Share your dilemmas and get honest opinions from other Mumsnetters.

Need needy friend to back off

51 replies

Fishfingersandwichplease · 06/01/2020 23:41

Got a friend who l care about and am fond of but she is so insecure and needy l find her a real drain. She gets her nails painted the same colour as me, texts me every single day to see what l am up to that day, then again later to see how my day went (sometimes l reply, sometimes l don't), tries to invite herself with me if l am going somewhere (although have learnt to be quite vague now), wants to be friends with all my friends who don't know her, questions me if l have been tagged in something on Instagram that she didn't know about - find her suffocating but she has very bad anxiety so how to l tell her to back the eff off without upsetting her??!! None of these things sound too bad now l read it back but she is in my face all the time. Thing is when she is having a good day, l love her to bits!!

OP posts:
Thoughtlessinengland · 07/01/2020 09:46

I think the Australia response is a subtle (not so subtle) reference to another thread where a clearly super needy OP is devastated and absolutely sick with pain that her best friend is moving to Australia and has had arse handed on platter to her rightly or wrongly.

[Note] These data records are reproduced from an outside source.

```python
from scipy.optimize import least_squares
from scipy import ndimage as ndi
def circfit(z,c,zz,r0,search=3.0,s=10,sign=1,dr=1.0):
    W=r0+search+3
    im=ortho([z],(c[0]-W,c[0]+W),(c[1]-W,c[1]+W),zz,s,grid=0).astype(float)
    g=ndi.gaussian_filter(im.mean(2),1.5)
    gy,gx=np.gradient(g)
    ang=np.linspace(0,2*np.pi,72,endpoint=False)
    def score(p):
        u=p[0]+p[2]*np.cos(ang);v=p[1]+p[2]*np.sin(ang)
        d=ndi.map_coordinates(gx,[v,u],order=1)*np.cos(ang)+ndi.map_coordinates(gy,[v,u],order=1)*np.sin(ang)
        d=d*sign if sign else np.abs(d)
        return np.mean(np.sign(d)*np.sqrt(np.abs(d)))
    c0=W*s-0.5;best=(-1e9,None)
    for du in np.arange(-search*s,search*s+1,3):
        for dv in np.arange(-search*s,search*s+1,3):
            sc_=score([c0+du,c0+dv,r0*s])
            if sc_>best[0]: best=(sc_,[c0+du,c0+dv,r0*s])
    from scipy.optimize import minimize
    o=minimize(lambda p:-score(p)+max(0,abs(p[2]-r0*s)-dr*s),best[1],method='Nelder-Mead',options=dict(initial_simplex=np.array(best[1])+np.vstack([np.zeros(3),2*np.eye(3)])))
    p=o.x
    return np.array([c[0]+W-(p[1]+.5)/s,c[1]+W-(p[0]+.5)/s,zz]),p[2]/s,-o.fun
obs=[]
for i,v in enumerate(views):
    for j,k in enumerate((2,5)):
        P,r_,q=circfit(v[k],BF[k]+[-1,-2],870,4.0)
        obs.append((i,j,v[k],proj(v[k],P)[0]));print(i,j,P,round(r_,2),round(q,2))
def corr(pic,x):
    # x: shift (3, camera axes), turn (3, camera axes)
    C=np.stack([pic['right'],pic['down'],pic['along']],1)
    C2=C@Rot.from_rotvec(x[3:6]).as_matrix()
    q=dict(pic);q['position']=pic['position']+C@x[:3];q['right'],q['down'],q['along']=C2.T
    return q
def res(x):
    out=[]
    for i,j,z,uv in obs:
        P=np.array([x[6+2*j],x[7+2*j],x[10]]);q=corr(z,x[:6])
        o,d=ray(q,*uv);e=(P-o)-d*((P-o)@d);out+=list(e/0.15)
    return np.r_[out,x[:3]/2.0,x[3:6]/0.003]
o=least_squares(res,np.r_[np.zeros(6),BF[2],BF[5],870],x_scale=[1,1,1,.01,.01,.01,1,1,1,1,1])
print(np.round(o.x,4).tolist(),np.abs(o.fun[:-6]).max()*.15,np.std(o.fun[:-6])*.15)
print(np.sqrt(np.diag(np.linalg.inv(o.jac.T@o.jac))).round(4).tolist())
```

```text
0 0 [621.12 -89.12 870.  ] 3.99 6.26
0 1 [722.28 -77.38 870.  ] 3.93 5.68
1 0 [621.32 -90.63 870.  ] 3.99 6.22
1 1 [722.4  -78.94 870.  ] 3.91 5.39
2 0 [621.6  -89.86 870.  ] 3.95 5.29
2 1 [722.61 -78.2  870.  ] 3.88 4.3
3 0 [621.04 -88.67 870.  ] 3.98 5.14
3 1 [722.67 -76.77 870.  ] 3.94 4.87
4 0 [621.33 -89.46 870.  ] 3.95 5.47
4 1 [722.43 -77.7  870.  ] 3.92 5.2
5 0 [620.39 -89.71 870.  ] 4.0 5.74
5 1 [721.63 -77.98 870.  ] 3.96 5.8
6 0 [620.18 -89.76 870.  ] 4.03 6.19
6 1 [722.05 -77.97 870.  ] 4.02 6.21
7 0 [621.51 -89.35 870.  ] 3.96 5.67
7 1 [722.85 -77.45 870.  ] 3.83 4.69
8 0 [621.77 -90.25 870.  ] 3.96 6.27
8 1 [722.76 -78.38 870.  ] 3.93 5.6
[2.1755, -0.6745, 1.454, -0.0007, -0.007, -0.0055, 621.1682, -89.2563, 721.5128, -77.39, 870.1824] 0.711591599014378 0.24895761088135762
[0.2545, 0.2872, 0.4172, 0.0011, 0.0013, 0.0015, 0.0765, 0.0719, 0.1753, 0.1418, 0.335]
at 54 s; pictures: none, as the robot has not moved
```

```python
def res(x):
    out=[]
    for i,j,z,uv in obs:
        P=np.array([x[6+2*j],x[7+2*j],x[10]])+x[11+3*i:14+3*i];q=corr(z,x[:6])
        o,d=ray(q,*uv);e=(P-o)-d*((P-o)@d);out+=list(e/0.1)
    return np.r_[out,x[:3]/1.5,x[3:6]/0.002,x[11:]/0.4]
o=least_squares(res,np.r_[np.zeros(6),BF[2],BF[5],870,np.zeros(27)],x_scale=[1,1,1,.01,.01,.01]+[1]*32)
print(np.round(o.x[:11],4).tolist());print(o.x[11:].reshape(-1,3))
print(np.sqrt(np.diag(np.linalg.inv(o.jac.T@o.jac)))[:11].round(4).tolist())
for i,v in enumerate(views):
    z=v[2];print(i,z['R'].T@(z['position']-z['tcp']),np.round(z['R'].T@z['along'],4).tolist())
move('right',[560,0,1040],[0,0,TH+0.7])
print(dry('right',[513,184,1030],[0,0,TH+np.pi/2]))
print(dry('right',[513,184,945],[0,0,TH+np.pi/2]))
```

IamtheDevilsAvocado · 07/01/2020 09:49

These sort of relationships are often pretty insidious....

They rarely rock up in your life and say.. Min the next months I will be texting several times daily and demanding lots of inappropriate time....

By the time it is obvious you needed to step back now they are completely dependent on you and its then difficult to drop without loads of dramatic fall out

MrsPelligrinoPetrichor · 07/01/2020 09:51

I think the Australia response is a subtle (not so subtle) reference to another thread where a clearly super needy OP is devastated and absolutely sick with pain that her best friend is moving to Australia and has had arse handed on platter to her rightly or wrongly

That makes sense Grin

Tombliwho · 07/01/2020 10:04

Fake your death

Equanimitas · 07/01/2020 10:04

If she's overtly saying to you that she's doing this due to anxiety, you need to tell her that the answer is to see her GP, not to try to take over your life.

MagicMojito · 07/01/2020 10:04

Yep, totally a reference to the "needy" friend thread, I think yesterday or day before. Nothing related to the bloody bushfires, that I believe, would be overly harsh!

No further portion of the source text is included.